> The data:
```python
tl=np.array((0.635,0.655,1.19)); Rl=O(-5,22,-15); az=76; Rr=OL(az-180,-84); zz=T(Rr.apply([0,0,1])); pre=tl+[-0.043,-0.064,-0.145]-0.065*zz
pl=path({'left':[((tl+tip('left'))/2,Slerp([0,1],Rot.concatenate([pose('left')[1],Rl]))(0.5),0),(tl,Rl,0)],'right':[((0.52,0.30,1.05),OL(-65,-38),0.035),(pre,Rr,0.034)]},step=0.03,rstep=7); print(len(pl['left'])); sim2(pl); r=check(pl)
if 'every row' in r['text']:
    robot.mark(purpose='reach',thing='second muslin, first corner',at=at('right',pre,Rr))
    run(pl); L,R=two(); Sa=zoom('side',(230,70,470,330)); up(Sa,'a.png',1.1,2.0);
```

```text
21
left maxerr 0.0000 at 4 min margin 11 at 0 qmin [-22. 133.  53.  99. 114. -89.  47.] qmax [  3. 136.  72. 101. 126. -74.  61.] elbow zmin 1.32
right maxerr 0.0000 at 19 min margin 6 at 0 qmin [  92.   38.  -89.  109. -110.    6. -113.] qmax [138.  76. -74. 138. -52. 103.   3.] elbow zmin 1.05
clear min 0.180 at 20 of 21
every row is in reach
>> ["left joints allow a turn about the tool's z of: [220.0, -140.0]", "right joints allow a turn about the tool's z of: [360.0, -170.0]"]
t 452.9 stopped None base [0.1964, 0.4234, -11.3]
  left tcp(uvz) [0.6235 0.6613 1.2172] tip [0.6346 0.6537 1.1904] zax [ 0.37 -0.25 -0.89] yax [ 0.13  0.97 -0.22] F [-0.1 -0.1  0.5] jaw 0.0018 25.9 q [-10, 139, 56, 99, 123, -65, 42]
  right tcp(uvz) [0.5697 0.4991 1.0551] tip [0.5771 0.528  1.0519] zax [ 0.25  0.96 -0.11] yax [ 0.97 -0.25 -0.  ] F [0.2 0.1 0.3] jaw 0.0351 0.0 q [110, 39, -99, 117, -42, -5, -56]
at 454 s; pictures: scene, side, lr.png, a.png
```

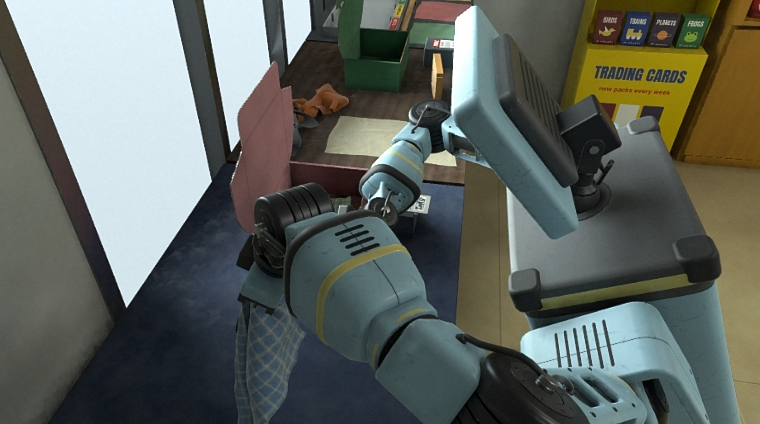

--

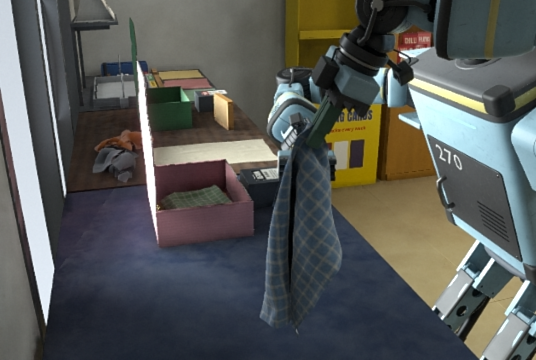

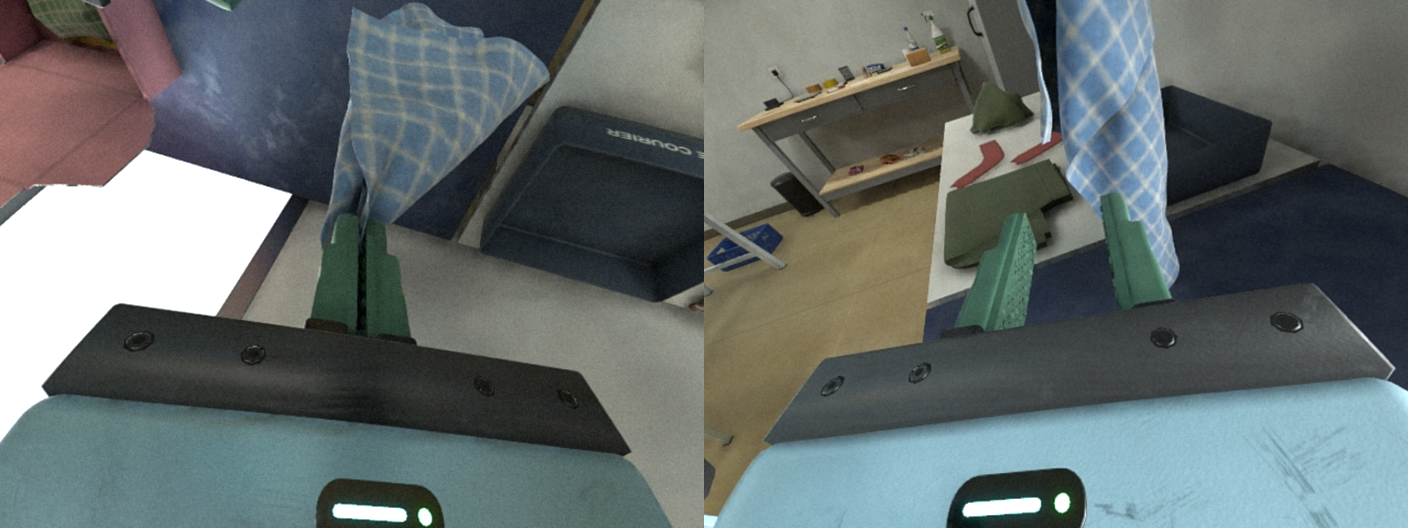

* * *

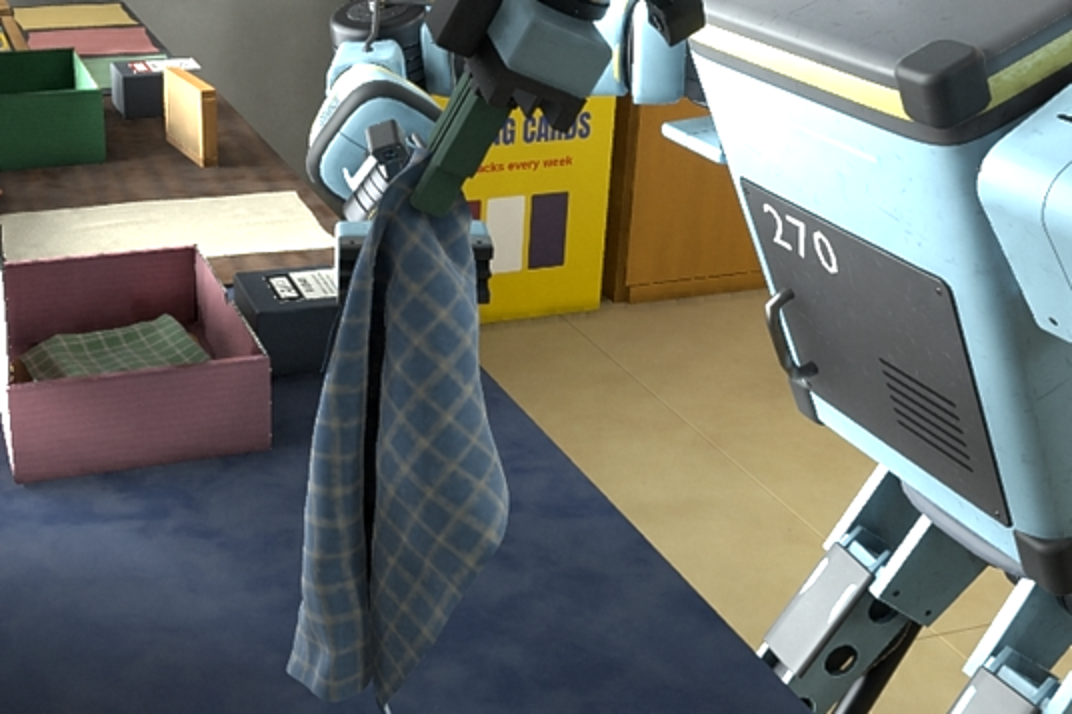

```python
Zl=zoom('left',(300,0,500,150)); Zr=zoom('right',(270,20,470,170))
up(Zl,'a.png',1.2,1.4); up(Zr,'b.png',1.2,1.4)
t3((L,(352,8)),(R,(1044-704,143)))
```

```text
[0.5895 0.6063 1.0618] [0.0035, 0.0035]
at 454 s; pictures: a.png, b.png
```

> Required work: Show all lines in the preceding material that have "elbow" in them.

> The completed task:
left maxerr 0.0000 at 4 min margin 11 at 0 qmin [-22. 133.  53.  99. 114. -89.  47.] qmax [  3. 136.  72. 101. 126. -74.  61.] elbow zmin 1.32
right maxerr 0.0000 at 19 min margin 6 at 0 qmin [  92.   38.  -89.  109. -110.    6. -113.] qmax [138.  76. -74. 138. -52. 103.   3.] elbow zmin 1.05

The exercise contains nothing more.